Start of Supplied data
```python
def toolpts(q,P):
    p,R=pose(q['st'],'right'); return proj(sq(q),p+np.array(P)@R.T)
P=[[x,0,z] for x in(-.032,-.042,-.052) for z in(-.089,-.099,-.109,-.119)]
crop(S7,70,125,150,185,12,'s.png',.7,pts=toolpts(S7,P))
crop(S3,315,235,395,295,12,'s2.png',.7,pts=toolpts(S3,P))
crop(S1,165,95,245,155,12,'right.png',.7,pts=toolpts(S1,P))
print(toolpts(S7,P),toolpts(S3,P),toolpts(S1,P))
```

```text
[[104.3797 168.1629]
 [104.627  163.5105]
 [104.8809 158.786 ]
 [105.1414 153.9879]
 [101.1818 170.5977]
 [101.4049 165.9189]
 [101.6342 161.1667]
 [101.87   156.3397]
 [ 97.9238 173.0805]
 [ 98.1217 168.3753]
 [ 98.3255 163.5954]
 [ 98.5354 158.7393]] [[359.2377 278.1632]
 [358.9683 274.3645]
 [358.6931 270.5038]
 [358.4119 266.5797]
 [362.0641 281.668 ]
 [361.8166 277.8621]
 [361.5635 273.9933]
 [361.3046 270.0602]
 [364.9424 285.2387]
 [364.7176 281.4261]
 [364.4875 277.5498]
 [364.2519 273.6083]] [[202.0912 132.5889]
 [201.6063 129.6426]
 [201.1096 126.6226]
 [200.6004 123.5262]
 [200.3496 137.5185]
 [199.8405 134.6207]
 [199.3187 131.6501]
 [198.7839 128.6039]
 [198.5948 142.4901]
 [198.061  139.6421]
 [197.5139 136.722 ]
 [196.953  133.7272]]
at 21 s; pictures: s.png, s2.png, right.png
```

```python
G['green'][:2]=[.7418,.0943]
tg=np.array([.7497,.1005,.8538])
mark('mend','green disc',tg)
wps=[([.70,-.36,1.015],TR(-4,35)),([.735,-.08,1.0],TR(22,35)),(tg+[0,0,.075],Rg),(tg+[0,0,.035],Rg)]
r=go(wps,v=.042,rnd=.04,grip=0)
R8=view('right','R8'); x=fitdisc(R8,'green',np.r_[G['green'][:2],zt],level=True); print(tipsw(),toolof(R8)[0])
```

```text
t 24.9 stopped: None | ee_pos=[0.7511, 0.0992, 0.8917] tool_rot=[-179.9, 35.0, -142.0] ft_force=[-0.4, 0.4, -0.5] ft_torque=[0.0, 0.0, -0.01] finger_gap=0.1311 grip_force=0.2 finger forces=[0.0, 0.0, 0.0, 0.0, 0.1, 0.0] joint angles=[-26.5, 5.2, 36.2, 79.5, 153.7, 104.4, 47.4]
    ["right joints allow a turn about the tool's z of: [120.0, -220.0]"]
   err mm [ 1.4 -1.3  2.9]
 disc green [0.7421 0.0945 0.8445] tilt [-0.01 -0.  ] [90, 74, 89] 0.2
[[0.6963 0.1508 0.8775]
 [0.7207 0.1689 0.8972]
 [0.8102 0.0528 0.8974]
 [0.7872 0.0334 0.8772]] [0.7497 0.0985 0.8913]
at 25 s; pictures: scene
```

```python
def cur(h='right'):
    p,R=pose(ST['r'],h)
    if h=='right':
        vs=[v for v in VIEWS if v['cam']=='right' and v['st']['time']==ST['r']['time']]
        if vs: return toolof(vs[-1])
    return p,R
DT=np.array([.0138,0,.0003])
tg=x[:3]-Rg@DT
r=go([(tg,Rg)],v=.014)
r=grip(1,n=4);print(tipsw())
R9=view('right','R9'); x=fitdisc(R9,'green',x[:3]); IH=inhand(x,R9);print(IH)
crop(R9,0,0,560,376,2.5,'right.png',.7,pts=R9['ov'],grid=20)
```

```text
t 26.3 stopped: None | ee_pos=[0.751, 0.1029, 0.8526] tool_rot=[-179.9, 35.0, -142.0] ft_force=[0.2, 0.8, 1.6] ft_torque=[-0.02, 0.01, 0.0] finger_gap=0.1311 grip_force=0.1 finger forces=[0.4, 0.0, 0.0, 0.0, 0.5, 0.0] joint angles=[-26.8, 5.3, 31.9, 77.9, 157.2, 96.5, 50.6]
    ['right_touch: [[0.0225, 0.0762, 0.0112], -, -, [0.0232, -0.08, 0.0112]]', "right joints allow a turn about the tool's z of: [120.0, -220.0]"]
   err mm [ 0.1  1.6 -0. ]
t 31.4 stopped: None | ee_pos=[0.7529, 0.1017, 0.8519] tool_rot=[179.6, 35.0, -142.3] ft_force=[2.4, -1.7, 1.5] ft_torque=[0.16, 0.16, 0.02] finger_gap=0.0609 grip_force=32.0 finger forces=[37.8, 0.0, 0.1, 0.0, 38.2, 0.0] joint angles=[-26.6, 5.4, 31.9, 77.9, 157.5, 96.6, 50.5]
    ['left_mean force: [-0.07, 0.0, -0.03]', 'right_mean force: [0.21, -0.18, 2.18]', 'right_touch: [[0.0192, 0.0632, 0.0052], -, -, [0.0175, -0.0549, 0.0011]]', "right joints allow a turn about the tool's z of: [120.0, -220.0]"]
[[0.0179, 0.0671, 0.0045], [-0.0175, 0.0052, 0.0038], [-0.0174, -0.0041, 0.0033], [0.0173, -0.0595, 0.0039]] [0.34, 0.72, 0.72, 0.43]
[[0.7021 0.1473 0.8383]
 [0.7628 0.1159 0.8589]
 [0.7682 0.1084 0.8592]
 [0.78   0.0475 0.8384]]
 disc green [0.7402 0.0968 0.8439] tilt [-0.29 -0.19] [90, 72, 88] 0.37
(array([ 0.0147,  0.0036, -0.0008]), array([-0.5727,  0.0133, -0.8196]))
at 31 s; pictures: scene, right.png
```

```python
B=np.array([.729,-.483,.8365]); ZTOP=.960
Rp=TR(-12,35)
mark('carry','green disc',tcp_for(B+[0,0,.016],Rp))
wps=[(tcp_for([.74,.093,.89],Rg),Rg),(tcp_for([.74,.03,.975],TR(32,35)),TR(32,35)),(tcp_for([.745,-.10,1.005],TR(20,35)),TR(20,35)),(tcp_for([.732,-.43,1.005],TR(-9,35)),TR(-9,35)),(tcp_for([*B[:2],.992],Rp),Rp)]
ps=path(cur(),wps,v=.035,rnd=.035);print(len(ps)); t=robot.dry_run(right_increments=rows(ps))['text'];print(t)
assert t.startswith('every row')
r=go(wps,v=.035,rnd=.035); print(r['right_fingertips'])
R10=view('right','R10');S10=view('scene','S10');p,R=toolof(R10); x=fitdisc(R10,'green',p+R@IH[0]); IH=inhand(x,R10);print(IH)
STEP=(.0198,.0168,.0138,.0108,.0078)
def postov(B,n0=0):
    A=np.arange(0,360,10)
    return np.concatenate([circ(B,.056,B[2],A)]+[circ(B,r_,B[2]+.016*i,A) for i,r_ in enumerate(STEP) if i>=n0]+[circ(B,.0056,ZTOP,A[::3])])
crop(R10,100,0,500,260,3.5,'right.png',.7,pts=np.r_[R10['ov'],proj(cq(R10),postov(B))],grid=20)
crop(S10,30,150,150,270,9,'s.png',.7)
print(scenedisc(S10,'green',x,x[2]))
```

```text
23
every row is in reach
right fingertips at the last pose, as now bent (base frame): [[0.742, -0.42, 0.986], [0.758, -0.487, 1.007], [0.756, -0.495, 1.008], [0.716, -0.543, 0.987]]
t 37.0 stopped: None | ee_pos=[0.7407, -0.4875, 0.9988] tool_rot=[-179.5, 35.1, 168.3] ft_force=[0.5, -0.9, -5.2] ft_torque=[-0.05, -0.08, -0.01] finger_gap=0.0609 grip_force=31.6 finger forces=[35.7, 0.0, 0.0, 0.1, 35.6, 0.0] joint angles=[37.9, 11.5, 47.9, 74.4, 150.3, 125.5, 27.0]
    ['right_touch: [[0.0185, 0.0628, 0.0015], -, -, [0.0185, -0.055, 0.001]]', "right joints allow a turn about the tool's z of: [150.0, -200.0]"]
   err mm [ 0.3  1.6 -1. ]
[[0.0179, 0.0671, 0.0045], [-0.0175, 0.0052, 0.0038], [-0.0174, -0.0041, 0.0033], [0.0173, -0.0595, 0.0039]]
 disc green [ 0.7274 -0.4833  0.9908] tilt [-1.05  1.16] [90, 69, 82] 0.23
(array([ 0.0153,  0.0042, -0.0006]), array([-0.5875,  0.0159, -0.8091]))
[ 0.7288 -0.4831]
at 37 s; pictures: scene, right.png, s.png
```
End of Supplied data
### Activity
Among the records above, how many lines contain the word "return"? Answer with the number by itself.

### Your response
4